Moisés Liranzo a 14 ans et à huit ans, il descendait dans la rue pour cirer des chaussures. Aquiles, 13 ans, a abandonné ses études pour vendre des fruits avec son père. Kioranny, 12 ans, assume les tâches domestiques de sa maison et s’occupe de ses jeunes frères et sœurs. Leurs difficultés quotidiennes, leurs rêves tronqués, leurs peurs et leur espoir d’un avenir meilleur sont détaillés dans un documentaire sur les garçons et les filles de la République Dominicaine qui sont obligés de travailler et finissent souvent par abandonner l’école. Le film, qui vient d’être présenté à Madrid, est une initiative de l’organisation religieuse Missions Salésiennesqui développe depuis 1985 des projets éducatifs avec des enfants en difficulté dans ce pays des Caraïbes.
Ce documentaire de 21 minutes, réalisé par Raúl de la Fuente, triple lauréat du prix Goya, place le spectateur face aux problèmes quotidiens de six garçons et filles qui travaillent, victimes de pauvreté, de violence, d’abandon familial et comme si c’était le cas. pas assez, le mépris d’une société qui les considère comme des dangers ou des voleurs. « Ce ne sont pas des criminels, ce sont juste des victimes d’une société d’abus », a défendu le missionnaire salésien Juan Linares, fondateur du programme Canillitas de Don Bosco, lors de la présentation du documentaire à Madrid.

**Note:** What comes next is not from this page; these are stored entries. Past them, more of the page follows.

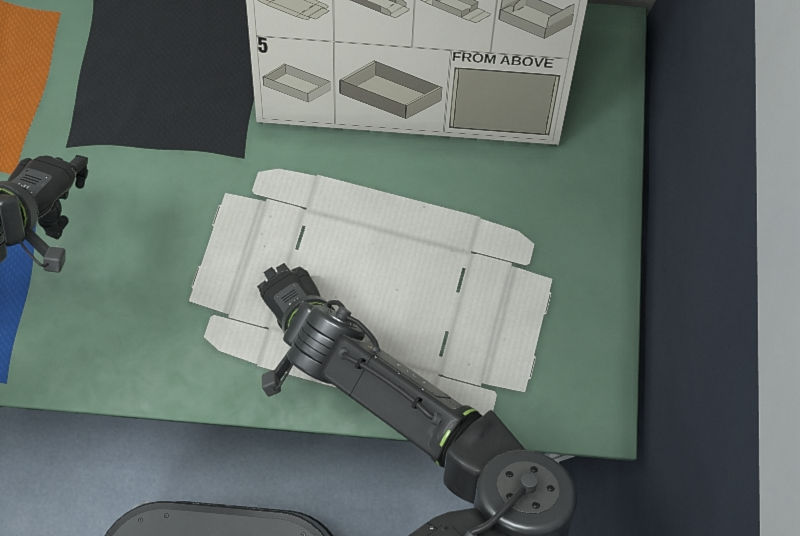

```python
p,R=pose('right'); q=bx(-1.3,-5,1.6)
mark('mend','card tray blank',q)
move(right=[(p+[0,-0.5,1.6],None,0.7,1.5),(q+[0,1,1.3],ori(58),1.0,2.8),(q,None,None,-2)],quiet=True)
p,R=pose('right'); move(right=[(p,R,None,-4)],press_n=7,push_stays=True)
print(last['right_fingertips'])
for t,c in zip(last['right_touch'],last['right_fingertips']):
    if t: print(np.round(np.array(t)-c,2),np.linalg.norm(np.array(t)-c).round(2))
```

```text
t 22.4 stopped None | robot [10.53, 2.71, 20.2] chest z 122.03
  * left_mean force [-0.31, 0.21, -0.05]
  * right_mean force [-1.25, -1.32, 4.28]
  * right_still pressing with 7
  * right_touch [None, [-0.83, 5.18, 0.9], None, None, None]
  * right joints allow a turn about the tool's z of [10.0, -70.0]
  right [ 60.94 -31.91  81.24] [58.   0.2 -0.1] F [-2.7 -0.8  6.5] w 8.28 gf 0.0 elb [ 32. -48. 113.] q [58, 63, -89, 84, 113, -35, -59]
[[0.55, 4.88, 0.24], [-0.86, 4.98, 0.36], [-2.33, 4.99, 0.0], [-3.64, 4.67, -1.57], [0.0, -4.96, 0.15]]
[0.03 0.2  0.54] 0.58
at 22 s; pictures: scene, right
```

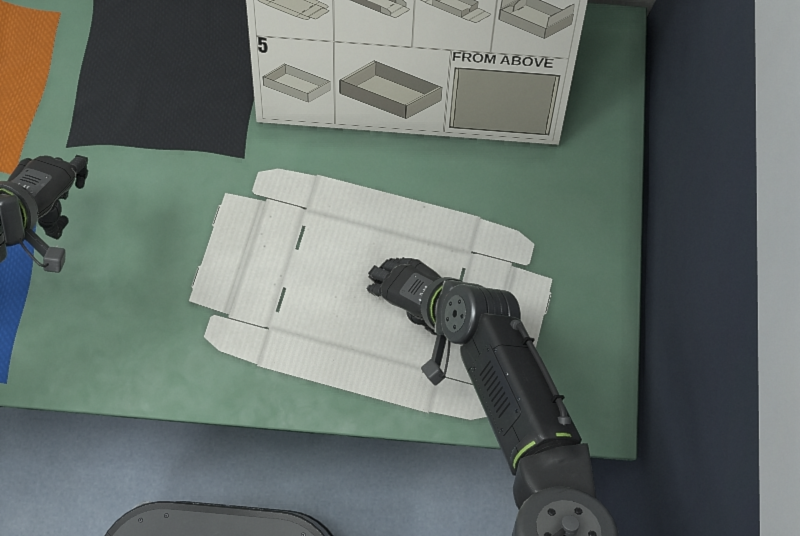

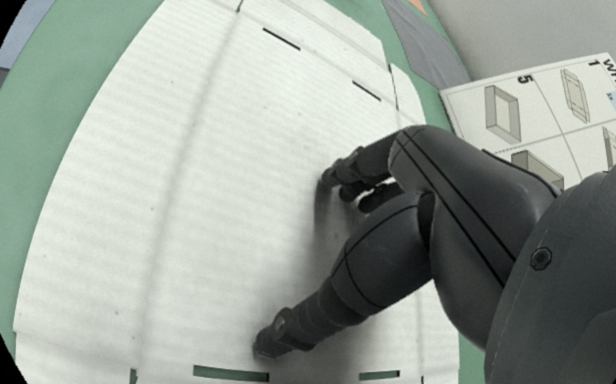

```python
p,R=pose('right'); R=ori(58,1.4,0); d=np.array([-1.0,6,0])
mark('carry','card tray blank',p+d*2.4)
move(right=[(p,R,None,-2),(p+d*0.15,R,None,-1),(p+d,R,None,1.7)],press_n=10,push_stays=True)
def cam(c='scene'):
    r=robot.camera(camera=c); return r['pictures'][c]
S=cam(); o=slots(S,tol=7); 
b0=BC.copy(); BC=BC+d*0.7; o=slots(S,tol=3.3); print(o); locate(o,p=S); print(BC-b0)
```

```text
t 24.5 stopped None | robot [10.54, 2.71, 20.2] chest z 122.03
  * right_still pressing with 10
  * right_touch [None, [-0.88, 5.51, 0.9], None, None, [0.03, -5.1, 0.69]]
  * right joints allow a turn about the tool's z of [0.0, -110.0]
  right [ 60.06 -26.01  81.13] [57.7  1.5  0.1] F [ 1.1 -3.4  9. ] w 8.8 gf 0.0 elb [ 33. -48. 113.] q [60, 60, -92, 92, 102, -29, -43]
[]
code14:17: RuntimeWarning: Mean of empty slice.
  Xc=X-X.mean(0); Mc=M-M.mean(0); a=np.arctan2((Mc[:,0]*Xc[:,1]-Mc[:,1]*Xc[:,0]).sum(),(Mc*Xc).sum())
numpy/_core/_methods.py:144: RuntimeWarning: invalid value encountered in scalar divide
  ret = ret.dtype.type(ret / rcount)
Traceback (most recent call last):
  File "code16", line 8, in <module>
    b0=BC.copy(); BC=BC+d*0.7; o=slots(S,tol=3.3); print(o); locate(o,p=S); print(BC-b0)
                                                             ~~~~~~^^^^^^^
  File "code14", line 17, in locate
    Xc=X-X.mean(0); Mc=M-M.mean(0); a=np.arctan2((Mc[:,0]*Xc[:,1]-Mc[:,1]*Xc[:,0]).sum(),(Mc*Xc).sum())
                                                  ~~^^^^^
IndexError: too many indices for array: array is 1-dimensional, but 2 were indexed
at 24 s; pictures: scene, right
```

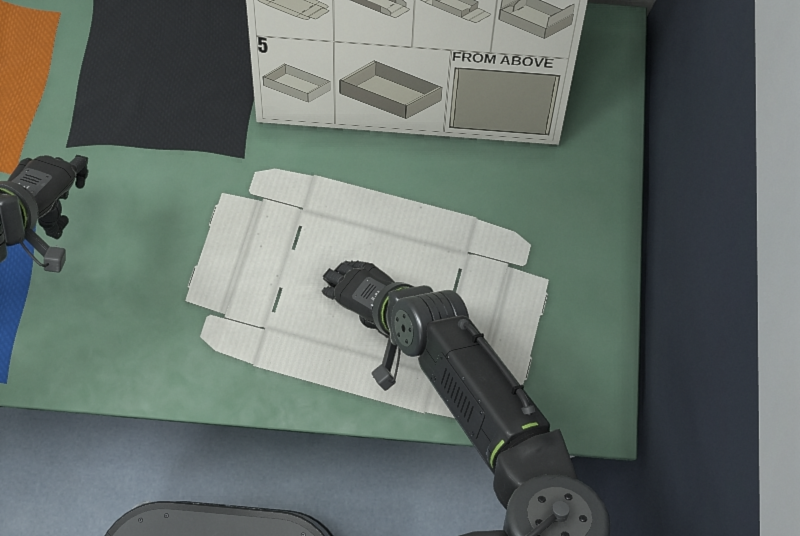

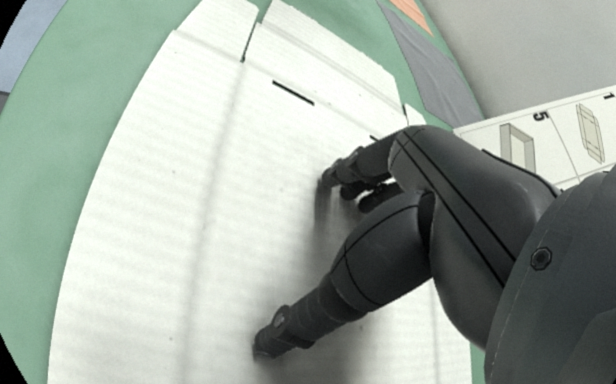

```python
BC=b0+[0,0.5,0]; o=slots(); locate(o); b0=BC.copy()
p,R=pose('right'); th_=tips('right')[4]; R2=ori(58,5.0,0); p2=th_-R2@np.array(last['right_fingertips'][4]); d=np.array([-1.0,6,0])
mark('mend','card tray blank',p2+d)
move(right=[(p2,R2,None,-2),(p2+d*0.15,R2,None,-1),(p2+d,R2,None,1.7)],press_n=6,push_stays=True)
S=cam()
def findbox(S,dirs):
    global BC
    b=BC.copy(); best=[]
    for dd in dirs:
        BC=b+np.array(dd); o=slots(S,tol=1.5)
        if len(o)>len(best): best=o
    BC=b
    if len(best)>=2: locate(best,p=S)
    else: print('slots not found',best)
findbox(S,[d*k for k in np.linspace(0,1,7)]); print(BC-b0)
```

Canillitas, diminutif de canillas (jambes), est utilisé dans plusieurs pays d’Amérique latine pour désigner les mineurs qui gagnent leur vie en travaillant dans la rue. Le film veut également refléter les rêves de ces garçons et comment leur participation au projet de l’organisation religieuse a changé leur vie. Liranzo en est la preuve. Le garçon, présent à la première du documentaire à Madrid, raconte qu’il a commencé à travailler à l’âge de huit ans de sa propre initiative pour aider à payer les médicaments de sa grand-mère. « Quand j’ai quitté l’école, j’allais dans la rue cirer des bottes avec mon frère aîné. Mes parents ne le savaient pas. « Ma mère me frappait pour que je ne le fasse pas, mais un jour, elle a compris que ça n’en valait pas la peine », explique-t-il. Le plus jeune a fini par négliger tellement ses études qu’il ne savait ni lire ni écrire. Sur la recommandation d’un ami qui travaillait également dans la rue, Liranzo a demandé de l’aide au programme. Canillitas avec Don Bosco il y a quatre ans. Il reprend sa formation et rêve aujourd’hui d’être « artiste et avocat ».
« Beaucoup de ces enfants qui travaillent viennent de familles avec des adultes qui ont peu ou pas de formation et qui ne peuvent donc pas travailler et générer des revenus suffisants pour entretenir un foyer. Les mineurs ne sentent pas que leurs droits sont violés, pour eux cela les aide », explique Karen Montás, directrice du programme Canillitas de Don Bosco dans le pays.
Selon UNICEF, dans le monde, 160 millions de garçons et de filles âgés de 5 à 17 ans travaillent et sont privés de la possibilité d’étudier. « De nombreux enfants dans cette situation finissent par abandonner l’école ; Ils pensent qu’ils vont être gênés car ils sont plus âgés que les autres, ils redoublent et ne sont pas les meilleurs de la classe. Ces choses les démotivent », explique Montás. En République Dominicaine, le loi Le travail des enfants est interdit depuis 2003, mais le documentaire montre qu’il est normalisé et répandu dans le pays.
« Mon père me dit que je dois travailler pour ne pas être un voleur », avoue Aquiles, qui vend des fruits dans la rue avec son père. Et lorsqu’on lui demande où devraient être les enfants, le garçon répond fièrement : « Au travail ».
Il est pratiquement impossible de connaître l’ampleur du problème du travail des enfants dans ce pays des Caraïbes, car il n’existe pas de chiffres officiels fiables et actuels. Selon la Mission Salésienne, en République Dominicaine il y a 340.000 mineurs qui travaillent. Les derniers chiffres officiels disponibles proviennent du Enquête ENHOGAR MICS de 2014. Selon ce document, 12,8% de la population âgée de 5 à 17 ans travaillait cette année-là. Mais ce sont des statistiques qui datent de presque 10 ans et dont Liranzo et le reste des protagonistes du documentaire n’ont jamais fait partie.
Le documentaire « Canillitas », qui leur donne une visibilité qu’ils n’ont jamais eue, sera projeté à Rome, Vienne, Varsovie, Bruxelles et Lisbonne, dans les prochains jours et sera ensuite diffusé sur les plateformes.